Sayantoni: The most important starting point for me as a change maker, when I’m talking to other people is if they really care about the issue. If they have even just a little interest and if they are willing, they will understand. The public, who might be willing but don’t know where to start or have an option or the know-how where to start with small steps. What you (Nitika) said about waste management, it’s a big systemic problem, and only small or civic, spontaneous action will not be enough. It would need a project or change processwith many ‘goal posts’. We’ll need to decide what these ‘goal posts’ are and what we want to see happen after we cross each of them. These goal posts help us determine how far we’ve come and what we can do next. 

Nitika has picked a big issue- of a ‘plastic-free generation’. Her project aims to see a generation that will not use plastic in any form. We need to see how we can break such a big issue down into small steps and take it forward. In this we will have to work with both the system and the people because no one side will have all the solutions. We will also have to determing how easy the solution are for people to take if, if we can make the facilities needed available easily, what the people’s feedback is.

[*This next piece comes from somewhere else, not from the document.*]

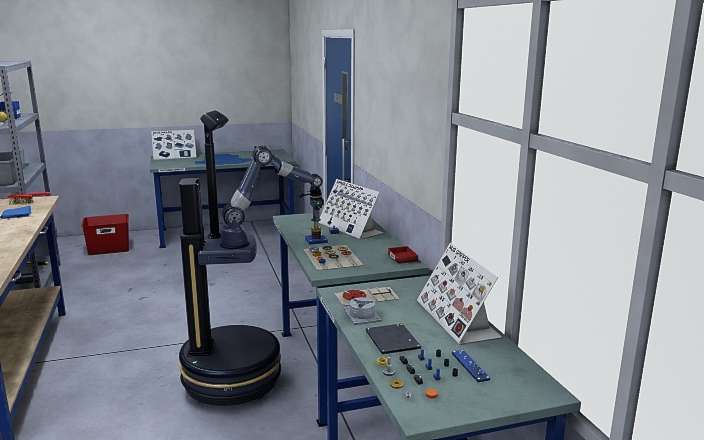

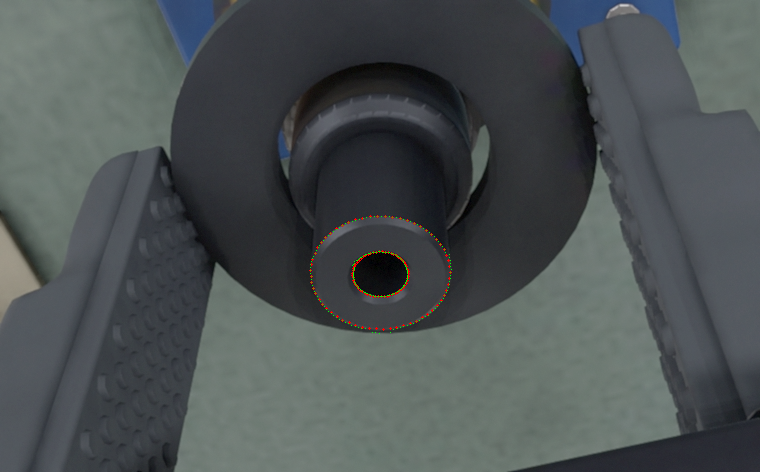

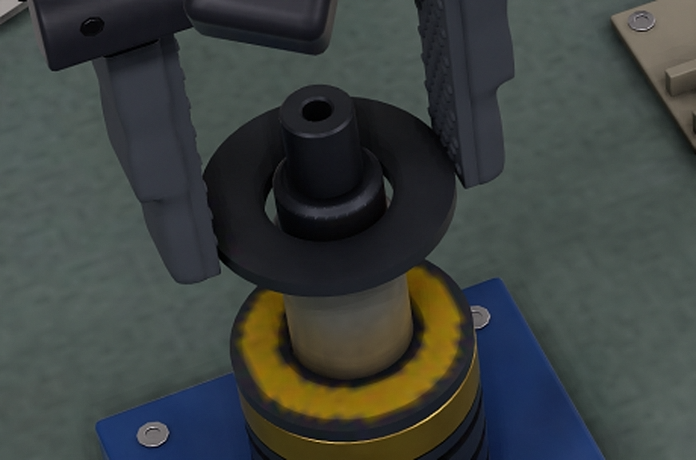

If in my society, I get to know that everyone has stopped segregating waste, then the first thing I would do is get feedback from everyone as to why they stopped, what got in the way. I am the change maker, I can’t leave this responsibility on someone else. 

Changemakers will have to keep going at it. This is why it will be important to proceed to the next step of questioning the ‘why’ and ‘how’. The whole system’s ‘chain’, from the start to the end needs to be understood, so we can change it’s direction to something better, like we can with the water wheel. There’s a really good film on this ‘Story of Stuff’ where they show the whole system. We are just cogs in the big system working within our own areas of influence. When we come together, it will help us see the whole system better, and understand how we can intervene from our different areas. Transformative change is possible when people working in varoious parts of that same initiative come together and make the chain. It will not be possible for just one person to do it.   

It’s really good to have this broken down, especially at a time when it seems like everything is going wrong, so how do you even begin to talk about this with your own family, forget your community. All the projects the Climate Change Fellows did, they were so brave to be able to approach the community, break these issues down and talk to them, and make it relevant for people. One last question is, was there something you wanted to do during the Initiative but couldn’t do because of any circumstance or challenge?   

Nitika: I wanted to solve the problem of vegetable vendors in my area using plastic bags, that I couldn’t fully do. But I am working on it and will make sure it happens.

Sayantoni: To be a changemaker there is a lot of time you need to give to the process. For those of us who opted to do this kind of work from a young age, it meant letting go of a lot of things that we would otherwise have probably done. There are choices we would have to make. I would not call them sacrifices, but clarity. That ‘this is what I want to and don’t want to do’. So once you make those clear choices, it becomes very easy to commit to the change process. I would say that during the Fellowship period, while I had a very good time with every Fellow who came onboard, I do know that they are going through a life journey beyond the Fellowship. They have a lot of opportunities coming their way and are in that phase of choice making. So how much they will begin to take this into their life journey, at this stage, or maybe five years down the line, is something I would want them to decide themselves. It’s not something that happened upfront because of various commitments that young people have to make for their own self-growth and their own journeys.

We had a lot of fun, and I know that these brave women took a lot of risks in their own communities to pick up issues that people usually don’t raise on an everyday basis, as is evident. It was inspiring to see that. We did face time problems, challenges of being able to spend more time implementing the project, and purely because there were other things everyone was occupied with.